Whisk together flour, baking powder, baking soda, and salt. Set aside.
Beat butter and sugar on high speed until creamy, about 3 minutes. Scrape down the bowl.
Add eggs and vanilla extract and beat until fully combined.
With mixer on low speed, add dry ingredients just until incorporated.
Slowly mix in milk, lemon zest, and lemon juice until combined. Batter will be slightly thick.
Divide batter evenly between pans and bake for 21–26 minutes, until a toothpick inserted comes out clean.
Cool cakes completely in pans on wire racks before frosting.

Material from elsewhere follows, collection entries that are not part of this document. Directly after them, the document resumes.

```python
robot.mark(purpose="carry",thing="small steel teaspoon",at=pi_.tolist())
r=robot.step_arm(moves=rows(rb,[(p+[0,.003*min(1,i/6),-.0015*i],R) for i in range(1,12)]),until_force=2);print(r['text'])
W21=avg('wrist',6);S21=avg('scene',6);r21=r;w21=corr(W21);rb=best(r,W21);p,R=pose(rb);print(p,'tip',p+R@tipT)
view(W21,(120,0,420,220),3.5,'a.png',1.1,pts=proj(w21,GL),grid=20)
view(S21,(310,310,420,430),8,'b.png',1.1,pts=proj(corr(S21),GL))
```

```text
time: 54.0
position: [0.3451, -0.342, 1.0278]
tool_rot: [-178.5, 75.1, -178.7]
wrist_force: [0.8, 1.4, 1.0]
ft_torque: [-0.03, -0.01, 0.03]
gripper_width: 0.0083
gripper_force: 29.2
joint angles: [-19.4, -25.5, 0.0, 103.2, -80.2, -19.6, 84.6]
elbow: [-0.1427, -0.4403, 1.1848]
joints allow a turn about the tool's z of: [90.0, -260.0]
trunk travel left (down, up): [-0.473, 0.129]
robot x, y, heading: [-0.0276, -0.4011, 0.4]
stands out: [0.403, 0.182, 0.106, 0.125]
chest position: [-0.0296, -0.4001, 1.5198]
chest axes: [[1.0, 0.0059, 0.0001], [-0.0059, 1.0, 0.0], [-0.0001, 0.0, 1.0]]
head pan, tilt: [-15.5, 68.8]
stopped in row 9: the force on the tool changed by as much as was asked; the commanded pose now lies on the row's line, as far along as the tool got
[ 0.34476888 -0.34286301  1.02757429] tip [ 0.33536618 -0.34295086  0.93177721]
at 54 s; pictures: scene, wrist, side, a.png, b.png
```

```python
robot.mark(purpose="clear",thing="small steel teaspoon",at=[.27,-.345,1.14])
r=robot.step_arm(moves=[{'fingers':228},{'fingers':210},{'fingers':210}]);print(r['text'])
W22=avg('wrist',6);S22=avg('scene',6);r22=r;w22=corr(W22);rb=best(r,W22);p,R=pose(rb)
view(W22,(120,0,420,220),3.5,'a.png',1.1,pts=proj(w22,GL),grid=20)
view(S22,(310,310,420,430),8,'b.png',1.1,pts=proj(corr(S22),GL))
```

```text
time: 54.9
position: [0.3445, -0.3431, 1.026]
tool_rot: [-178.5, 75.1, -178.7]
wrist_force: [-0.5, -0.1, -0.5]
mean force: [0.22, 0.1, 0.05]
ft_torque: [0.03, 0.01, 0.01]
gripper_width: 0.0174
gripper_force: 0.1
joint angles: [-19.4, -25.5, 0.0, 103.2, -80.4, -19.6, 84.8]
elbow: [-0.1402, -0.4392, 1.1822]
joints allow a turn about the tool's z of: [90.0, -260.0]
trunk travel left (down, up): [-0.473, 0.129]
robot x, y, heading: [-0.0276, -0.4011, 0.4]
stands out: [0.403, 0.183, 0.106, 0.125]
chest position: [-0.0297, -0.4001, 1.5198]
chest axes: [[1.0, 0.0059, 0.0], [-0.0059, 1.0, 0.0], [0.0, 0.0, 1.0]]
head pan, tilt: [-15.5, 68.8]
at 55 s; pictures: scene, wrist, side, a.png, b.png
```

For frosting, beat butter until creamy. Add cream cheese and beat until smooth.
Add confectioners’ sugar, lemon juice, vanilla, and salt. Beat on high speed for about 3 minutes, adjusting consistency as needed.
Level cake layers. Frost one layer with about 1 cup frosting, add second layer and repeat, then top with final layer.
Frost the top and sides of the cake. Refrigerate for 30–45 minutes before slicing.
Notes
Use fresh lemon juice and zest for best flavor.
Room-temperature ingredients ensure a smooth batter.